休職期間を短縮することはできますか?

休職期間を1年としている会社は
想像以上に多いです。

大企業にお勤めになっていた経営者の方が
前に働いていた会社の就業規則を参考にして作成した
など様々な理由があるようです。

しかしながら、大企業でもない限り
1年の休職期間は不可能でしょう。

そこで、もう少し短くしたい
というご相談を受けることがあります。

「1年の休職期間を6か月にしたい。

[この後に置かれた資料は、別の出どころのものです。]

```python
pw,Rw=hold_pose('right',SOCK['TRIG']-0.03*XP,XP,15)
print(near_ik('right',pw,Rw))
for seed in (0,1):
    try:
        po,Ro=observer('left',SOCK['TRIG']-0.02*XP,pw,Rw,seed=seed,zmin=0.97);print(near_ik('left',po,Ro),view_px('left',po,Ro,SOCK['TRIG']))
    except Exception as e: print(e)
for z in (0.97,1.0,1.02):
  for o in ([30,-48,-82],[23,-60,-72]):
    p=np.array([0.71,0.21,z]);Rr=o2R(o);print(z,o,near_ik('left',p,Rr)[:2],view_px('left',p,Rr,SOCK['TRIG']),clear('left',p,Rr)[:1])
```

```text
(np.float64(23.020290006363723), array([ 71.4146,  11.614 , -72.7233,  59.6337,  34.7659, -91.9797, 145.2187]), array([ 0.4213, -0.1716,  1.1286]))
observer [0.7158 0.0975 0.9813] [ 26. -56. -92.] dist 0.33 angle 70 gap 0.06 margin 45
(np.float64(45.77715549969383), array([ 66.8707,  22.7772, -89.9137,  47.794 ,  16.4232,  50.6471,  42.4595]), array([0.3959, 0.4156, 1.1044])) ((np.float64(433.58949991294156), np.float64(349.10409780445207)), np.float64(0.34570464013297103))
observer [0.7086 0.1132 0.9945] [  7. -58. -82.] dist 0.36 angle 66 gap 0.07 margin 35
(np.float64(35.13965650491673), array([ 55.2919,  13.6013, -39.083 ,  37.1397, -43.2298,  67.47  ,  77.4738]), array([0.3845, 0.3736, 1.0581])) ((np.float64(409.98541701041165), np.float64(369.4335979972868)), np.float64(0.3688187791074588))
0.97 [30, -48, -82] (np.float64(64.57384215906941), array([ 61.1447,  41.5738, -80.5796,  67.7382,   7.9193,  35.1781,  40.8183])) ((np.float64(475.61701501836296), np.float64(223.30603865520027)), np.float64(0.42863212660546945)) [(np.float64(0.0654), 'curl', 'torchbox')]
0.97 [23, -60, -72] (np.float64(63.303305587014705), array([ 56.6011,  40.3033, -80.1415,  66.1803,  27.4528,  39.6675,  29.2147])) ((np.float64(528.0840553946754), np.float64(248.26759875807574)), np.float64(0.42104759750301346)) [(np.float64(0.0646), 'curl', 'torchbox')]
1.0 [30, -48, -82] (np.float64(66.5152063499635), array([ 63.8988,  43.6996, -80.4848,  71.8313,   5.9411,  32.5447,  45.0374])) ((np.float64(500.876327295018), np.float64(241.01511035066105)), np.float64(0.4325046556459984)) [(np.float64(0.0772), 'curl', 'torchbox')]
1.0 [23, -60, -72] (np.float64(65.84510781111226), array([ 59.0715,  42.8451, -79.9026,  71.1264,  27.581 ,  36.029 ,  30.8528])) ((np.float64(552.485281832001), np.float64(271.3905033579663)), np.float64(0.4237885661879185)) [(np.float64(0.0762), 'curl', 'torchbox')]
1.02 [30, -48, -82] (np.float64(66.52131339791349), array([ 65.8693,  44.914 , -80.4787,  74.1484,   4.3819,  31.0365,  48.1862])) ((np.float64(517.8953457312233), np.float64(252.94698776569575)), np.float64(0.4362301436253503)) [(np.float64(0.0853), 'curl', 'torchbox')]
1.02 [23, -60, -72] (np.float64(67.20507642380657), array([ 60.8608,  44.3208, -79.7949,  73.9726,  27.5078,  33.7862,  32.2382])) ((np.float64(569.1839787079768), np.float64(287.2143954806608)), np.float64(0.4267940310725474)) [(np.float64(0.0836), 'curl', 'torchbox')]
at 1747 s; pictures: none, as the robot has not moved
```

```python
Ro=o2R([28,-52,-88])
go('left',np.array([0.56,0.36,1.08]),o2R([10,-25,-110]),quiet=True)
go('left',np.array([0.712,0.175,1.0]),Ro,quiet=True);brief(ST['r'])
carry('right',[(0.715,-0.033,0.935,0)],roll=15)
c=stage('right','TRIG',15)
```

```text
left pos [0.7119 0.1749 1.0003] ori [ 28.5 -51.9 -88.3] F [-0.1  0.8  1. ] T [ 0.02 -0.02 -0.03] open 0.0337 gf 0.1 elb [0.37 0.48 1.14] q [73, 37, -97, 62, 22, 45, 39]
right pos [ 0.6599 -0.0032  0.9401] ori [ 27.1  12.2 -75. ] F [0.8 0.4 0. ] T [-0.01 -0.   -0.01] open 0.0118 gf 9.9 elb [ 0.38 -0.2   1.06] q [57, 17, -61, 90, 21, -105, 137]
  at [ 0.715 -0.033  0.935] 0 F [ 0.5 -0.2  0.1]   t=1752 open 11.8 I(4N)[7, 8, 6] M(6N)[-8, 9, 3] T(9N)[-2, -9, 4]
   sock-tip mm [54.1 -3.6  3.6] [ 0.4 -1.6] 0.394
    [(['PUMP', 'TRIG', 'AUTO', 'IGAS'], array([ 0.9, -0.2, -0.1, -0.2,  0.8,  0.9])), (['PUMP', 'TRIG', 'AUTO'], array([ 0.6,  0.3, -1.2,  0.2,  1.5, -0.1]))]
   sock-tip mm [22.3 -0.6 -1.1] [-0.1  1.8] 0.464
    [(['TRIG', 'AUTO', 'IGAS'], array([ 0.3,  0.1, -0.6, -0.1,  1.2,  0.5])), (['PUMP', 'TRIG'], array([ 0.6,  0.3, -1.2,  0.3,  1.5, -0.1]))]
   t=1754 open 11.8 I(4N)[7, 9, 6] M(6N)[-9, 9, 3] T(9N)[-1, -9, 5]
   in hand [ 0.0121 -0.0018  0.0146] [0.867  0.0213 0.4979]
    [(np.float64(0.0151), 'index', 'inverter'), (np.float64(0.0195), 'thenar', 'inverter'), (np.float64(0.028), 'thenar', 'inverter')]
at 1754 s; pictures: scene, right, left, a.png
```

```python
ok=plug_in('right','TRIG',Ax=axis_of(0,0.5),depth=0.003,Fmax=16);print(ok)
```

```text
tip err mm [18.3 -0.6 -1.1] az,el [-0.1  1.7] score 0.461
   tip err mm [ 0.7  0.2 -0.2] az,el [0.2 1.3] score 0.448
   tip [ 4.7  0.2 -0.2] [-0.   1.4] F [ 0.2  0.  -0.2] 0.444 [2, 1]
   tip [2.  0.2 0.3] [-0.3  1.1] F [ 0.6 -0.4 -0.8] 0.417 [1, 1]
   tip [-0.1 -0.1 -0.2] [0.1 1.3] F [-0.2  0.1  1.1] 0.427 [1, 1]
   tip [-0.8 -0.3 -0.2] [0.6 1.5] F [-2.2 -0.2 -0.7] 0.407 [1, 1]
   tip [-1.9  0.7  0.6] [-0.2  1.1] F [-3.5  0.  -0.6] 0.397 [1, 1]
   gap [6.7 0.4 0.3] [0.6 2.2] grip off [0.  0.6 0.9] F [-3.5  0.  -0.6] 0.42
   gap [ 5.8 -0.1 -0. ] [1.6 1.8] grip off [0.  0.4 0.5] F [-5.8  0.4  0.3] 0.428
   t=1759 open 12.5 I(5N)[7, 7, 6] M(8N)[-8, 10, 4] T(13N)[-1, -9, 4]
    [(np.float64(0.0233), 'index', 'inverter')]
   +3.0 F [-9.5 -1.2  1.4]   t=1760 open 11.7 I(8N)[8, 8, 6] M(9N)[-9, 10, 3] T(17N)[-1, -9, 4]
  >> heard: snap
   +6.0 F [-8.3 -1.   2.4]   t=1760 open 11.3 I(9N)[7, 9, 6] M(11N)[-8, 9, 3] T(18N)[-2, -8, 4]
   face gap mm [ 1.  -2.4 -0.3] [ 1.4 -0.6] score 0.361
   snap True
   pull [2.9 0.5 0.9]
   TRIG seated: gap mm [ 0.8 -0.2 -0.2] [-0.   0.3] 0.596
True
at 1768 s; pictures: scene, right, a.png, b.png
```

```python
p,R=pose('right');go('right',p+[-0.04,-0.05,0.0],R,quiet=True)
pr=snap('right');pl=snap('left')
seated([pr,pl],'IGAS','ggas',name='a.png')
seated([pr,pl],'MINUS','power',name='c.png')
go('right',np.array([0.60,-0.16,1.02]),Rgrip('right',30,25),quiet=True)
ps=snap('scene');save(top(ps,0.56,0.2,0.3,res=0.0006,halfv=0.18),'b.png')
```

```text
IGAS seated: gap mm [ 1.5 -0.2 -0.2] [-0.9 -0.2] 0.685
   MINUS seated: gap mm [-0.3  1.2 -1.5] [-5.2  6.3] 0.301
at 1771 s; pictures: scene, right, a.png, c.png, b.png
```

いや、
休職制度を廃止にしたい」と思っても

就業規則を従業員の不利益に
変更することになり

従業員(全員)の同意が
必要ではないか?

そうお思いになる経営者の方が
多いようです。

いわゆる就業規則の不利益変更です。

就業規則の不利益変更について

しかしながら、仮に従業員個々人の同意を
得なくてもその内容に合理性があれば、

就業規則は不利益に変更できる
ことになっています。

なお、就業規則の不利益変更については
以下のページでかなり詳しく書いております。
就業規則の不利益変更について

そこで、「休職期間の短縮に合理性があるかどうか?」
が問われます。

休職制度は会社にとって
維持することが困難であれば、

仮に1年の休職期間を短縮することも
場合によっては休職期間を廃止することも
合理性があるといえる場合はありえます。

従業員の皆様の反発を受けることなく
ご説明できることはできるでしょう。

確かに、休む側からの話となると
休職期間の短縮となります。

「とんでもない話だ!」となるでしょう。

しかし、例えば従業員が少ない小さな会社では
一人休んだ場合に代替要員としての従業員を
雇っている余裕はないと思います。

しかも、その社員が休んでいる間だけ
人材を確保できるでしょうか?

そう考えると、休んでいる人の仕事を
他の従業員がその期間中頑張って
行わないといけない期間になります。

つまり、周りの皆さんで休んでいる人の仕事を
助け合う期間となります。

その期間はどの程度が妥当でしょうか?

1年でしょうか?

従業員数が数千名の会社と数名の会社では
事情が違っているのですから、

結論が違ってきて当然ではないでしょうか?

最後までお読みいただありがとうございました。